Von Ivanchuk und Adams fand ich keine Fotos aus dieser Zeit, zwei andere etwa zeitgleiche:

Kramnik 1993 in Dortmund (Stefan64 – Wikipedia)

Pia Cramling 1988 in Thessaloniki (GFHund – Wikipedia)

Zu Gerald Hertneck siehe seine FIDE-Eloseite, Datum des Fotos nicht überliefert. Und nun wieder in die Gegenwart, zwei Fragen müssen noch geklärt werden: Was braucht man beim Schach, und was ist eigentlich die Aufgabe des Teamkapitäns?

Bananen – hier werden sie mannschaftsintern verteilt

Kaffee! Oder etwa Tee?

Neben Bananen auch Wasser, die Ausnahme (Brett 2) bestätigt die Regel.

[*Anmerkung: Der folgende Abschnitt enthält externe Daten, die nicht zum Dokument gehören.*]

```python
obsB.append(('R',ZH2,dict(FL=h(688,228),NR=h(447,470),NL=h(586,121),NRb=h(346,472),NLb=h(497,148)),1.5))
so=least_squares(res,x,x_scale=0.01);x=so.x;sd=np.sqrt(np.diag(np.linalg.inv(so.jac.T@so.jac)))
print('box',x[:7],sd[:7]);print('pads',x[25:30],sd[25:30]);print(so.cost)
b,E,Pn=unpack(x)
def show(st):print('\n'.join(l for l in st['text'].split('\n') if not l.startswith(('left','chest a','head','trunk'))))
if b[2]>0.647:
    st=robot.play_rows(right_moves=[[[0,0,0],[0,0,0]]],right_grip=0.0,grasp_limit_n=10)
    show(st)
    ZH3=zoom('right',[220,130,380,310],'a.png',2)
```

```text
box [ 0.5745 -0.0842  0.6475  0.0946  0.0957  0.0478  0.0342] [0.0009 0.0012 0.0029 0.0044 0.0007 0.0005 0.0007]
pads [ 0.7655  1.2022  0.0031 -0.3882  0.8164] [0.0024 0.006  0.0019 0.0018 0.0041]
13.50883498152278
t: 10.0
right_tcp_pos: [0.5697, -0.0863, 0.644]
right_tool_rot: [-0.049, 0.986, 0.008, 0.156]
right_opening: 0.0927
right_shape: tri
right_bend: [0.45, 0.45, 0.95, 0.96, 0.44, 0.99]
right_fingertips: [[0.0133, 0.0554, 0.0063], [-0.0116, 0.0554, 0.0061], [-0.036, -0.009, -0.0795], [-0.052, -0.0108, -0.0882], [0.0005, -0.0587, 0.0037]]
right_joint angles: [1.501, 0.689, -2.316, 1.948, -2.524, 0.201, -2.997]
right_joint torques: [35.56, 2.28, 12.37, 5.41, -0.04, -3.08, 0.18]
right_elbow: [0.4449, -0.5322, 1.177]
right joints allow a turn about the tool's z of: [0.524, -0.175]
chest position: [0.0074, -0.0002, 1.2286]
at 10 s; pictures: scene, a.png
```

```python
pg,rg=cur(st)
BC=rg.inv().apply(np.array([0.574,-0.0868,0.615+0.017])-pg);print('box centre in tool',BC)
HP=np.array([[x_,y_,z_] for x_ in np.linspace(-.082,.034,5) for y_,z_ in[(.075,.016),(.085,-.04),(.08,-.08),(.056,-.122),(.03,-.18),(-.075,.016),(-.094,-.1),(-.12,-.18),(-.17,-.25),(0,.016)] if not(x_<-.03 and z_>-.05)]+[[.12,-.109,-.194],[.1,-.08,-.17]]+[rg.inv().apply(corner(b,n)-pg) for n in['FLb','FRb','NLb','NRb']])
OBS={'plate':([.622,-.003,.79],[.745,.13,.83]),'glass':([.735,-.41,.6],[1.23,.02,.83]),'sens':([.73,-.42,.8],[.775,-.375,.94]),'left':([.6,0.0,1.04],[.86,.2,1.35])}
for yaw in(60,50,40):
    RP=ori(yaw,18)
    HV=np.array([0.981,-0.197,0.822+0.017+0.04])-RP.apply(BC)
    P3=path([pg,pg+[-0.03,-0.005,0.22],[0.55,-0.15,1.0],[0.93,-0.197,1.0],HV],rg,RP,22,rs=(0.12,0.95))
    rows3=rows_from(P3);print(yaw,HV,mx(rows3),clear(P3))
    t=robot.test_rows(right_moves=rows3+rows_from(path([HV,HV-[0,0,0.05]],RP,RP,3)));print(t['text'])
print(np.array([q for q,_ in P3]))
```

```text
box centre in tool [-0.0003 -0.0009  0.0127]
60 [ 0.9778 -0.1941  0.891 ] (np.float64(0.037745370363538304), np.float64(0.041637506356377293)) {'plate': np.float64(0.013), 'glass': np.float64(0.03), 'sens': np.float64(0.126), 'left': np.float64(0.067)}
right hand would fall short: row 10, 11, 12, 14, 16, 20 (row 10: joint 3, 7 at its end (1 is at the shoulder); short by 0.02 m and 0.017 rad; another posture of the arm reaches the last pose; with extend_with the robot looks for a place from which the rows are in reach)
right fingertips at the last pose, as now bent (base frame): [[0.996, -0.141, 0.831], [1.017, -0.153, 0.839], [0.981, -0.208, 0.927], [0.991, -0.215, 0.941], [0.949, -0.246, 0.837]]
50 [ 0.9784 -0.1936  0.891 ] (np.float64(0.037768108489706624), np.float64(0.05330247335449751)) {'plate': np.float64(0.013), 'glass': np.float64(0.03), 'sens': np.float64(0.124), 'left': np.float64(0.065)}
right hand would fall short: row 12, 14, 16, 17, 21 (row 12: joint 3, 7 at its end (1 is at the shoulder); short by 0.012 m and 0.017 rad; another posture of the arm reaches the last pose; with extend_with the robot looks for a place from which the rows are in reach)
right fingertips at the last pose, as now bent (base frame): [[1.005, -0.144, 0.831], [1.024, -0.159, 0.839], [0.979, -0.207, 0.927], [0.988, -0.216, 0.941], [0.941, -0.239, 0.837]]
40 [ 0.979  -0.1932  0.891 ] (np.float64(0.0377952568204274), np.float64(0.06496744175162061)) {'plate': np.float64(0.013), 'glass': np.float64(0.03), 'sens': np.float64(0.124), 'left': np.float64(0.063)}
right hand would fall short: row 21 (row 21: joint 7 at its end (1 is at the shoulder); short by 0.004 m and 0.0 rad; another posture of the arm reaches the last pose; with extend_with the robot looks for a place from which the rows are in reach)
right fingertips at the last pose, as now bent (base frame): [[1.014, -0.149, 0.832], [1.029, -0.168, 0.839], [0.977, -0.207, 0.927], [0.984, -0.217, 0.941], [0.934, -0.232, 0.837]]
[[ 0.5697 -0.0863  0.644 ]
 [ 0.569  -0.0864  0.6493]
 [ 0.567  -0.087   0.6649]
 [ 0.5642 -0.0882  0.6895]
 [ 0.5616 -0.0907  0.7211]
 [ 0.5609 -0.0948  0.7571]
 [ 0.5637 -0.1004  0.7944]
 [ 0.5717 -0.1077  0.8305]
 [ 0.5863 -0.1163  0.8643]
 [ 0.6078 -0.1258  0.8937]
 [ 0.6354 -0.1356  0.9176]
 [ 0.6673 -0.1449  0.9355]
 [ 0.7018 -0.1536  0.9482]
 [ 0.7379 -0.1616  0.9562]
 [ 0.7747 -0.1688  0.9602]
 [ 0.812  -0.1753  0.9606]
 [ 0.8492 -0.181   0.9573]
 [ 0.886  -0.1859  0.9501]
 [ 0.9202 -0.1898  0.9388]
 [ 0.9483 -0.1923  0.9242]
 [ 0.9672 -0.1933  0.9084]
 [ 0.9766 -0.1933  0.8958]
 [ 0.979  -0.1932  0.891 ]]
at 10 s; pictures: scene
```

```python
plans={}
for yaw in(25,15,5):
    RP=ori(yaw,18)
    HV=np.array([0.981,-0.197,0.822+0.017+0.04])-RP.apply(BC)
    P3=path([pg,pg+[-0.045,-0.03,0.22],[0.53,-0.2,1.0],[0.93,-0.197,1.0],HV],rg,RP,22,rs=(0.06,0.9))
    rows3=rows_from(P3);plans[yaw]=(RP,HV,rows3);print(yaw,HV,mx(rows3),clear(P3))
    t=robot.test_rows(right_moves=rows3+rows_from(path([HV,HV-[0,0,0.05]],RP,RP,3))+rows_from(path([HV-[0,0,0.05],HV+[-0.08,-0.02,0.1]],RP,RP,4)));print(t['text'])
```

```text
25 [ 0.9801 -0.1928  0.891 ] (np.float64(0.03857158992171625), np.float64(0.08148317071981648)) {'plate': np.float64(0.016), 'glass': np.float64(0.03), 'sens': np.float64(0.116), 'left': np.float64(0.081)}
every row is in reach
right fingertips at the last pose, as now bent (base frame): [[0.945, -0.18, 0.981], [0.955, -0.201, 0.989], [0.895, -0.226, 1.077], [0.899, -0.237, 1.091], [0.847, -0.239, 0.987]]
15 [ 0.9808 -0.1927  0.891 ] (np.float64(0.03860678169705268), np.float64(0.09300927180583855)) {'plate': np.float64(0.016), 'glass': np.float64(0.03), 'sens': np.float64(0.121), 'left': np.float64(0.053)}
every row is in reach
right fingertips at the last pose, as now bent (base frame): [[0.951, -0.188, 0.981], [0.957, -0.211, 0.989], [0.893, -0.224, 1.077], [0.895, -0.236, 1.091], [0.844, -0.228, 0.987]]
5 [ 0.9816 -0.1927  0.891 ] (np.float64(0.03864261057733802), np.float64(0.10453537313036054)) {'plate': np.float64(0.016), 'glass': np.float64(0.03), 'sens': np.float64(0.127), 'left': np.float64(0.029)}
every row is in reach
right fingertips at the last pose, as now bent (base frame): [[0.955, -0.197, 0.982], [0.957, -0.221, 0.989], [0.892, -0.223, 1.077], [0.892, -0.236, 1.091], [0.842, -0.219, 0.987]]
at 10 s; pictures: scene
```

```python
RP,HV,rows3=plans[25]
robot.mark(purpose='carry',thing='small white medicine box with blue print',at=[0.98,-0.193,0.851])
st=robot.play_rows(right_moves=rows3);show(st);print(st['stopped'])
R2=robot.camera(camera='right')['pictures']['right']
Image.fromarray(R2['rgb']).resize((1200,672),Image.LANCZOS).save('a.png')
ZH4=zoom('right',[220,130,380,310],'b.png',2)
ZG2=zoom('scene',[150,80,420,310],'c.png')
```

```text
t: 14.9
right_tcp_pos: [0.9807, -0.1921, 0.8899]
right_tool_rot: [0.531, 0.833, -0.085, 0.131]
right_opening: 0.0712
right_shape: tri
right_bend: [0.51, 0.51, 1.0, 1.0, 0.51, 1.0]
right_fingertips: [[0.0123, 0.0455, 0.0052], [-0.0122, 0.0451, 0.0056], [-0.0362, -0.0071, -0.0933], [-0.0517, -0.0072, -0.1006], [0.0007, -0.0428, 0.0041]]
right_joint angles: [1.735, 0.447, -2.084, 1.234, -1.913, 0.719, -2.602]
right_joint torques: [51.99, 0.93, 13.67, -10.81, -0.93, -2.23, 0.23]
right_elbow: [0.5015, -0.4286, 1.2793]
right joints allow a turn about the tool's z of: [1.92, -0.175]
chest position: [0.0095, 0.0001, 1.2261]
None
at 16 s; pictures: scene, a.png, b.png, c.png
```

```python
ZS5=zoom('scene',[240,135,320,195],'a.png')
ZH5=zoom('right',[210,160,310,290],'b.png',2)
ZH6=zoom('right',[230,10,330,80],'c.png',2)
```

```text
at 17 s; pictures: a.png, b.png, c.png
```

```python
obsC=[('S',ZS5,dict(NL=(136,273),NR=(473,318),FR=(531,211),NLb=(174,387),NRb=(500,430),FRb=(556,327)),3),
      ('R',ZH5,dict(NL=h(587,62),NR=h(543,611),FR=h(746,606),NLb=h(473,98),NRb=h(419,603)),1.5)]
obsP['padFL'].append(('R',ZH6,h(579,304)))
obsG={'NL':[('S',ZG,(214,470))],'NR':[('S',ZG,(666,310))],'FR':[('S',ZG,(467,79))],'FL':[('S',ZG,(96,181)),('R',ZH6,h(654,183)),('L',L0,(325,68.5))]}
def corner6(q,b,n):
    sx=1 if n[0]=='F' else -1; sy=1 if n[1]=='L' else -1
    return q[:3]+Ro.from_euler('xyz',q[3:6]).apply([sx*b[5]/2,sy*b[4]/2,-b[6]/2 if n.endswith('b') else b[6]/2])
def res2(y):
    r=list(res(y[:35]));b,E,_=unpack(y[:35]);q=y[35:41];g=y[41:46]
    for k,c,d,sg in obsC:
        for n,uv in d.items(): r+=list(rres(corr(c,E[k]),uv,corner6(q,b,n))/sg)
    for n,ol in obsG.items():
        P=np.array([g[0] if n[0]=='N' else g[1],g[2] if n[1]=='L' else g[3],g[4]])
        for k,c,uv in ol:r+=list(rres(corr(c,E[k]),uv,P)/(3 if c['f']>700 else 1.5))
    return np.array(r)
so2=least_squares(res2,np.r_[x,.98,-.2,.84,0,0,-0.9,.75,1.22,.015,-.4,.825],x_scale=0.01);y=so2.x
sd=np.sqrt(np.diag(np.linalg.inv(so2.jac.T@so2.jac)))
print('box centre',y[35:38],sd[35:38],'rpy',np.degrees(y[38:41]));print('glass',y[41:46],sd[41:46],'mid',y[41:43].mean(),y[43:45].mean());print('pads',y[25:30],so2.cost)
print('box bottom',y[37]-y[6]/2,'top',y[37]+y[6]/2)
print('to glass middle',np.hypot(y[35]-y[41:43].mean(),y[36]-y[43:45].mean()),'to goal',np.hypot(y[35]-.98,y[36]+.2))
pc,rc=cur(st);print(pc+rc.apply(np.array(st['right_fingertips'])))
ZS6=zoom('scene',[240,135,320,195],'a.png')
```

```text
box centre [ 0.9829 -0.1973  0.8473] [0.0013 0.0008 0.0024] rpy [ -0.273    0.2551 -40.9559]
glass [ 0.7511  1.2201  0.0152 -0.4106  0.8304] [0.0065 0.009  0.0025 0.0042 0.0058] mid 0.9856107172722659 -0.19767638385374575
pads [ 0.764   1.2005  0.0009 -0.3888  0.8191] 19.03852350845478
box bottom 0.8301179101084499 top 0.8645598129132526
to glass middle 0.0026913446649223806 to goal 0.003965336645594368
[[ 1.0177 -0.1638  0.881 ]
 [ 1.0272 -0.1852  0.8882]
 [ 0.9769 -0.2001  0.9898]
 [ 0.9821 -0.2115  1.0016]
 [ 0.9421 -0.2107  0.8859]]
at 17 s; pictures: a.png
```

Weiter geht es schon diese Woche mit dem FIDE Grand Prix in Hamburg – wohl auch ein Grund dafür, warum einige Teams in Batumi nicht in Bestbesetzung spielten. Für Vachier-Lagrave, Grischuk und Nepomniachtchi geht es da noch um etwas. Für andere (Wojtaszek, Dubov, Duda, Vitiugov, Navara) eher nicht, die reisen von Batumi weiter nach Hamburg oder machen vielleicht einen Zwischenstopp zu Hause – sei es nur für klimabedingten Garderobewechsel.